Des cellules lithium métal de labo atteignent 602,5 Wh/kg
Une cellule pouch de 10 Ah a franchi un seuil important pour l’aviation : Tianmushan Lab et l’Université Tsinghua annoncent une densité énergétique de 602,5 Wh/kg pour une batterie lithium métal testée en laboratoire. Publié dans Nature Communications, ce résultat vise les drones et les aéronefs électriques à décollage et atterrissage verticaux, dont l’autonomie est limitée par l’énergie que leurs batteries peuvent emmagasiner.

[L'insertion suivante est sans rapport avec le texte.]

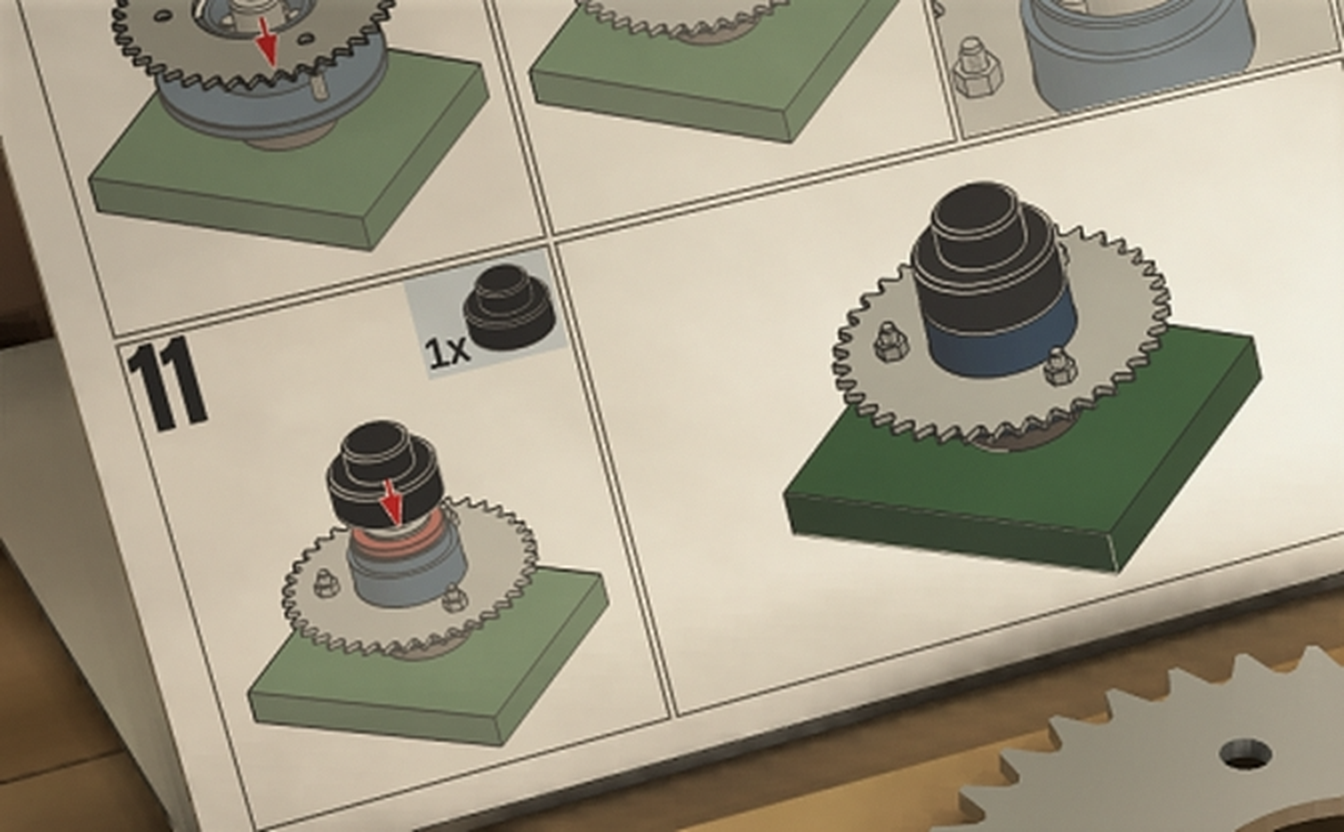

Les chercheurs ont modifié l’électrolyte, le matériau qui transporte les ions lithium entre les électrodes de la batterie. Leur additif crée un mince film protecteur sur la cathode lors des cycles à haute tension et une interface stable sur l’anode en lithium métal. L’objectif est double : réduire les dommages subis par la cathode et supprimer les dendrites de lithium, des formations en forme d’aiguilles susceptibles d’accroître les risques pour la sécurité, tout en améliorant le transport des ions lithium.
Les performances dépendent de la cathode associée à l’anode en lithium métal. Avec des cathodes ternaires à forte teneur en nickel, les cellules ont atteint 550,7 Wh/kg et conservé 80 % de leur capacité après 180 cycles. Avec des cathodes à base de manganèse riches en lithium, l’énergie spécifique réversible est montée à 602,5 Wh/kg, soit plus de 50 % au-dessus de celle des batteries de puissance actuellement courantes, selon le rapport.
Ce résultat est important, car les batteries lithium commerciales utilisant des anodes en graphite approchent leur limite théorique de densité énergétique, estimée à environ 350 Wh/kg, selon les chercheurs. Une plus grande quantité d’énergie pour une même masse de batterie pourrait à terme offrir davantage d’autonomie aux drones et aux appareils eVTOL, mais la technologie reste au stade de la recherche en laboratoire et doit encore être mise à l’échelle avant une application commerciale à grande échelle.
Qu’est-ce que cela change concrètement ? Pour l’instant, rien pour l’acheteur : les cellules restent au stade de la recherche en laboratoire, et l’équipe indique que de nouvelles itérations techniques sont nécessaires avant une application commerciale à grande échelle. Ce résultat ouvre toutefois une piste pour résoudre le compromis entre densité énergétique, durée de vie en cycles et sécurité qui complique depuis longtemps le développement des batteries lithium métal.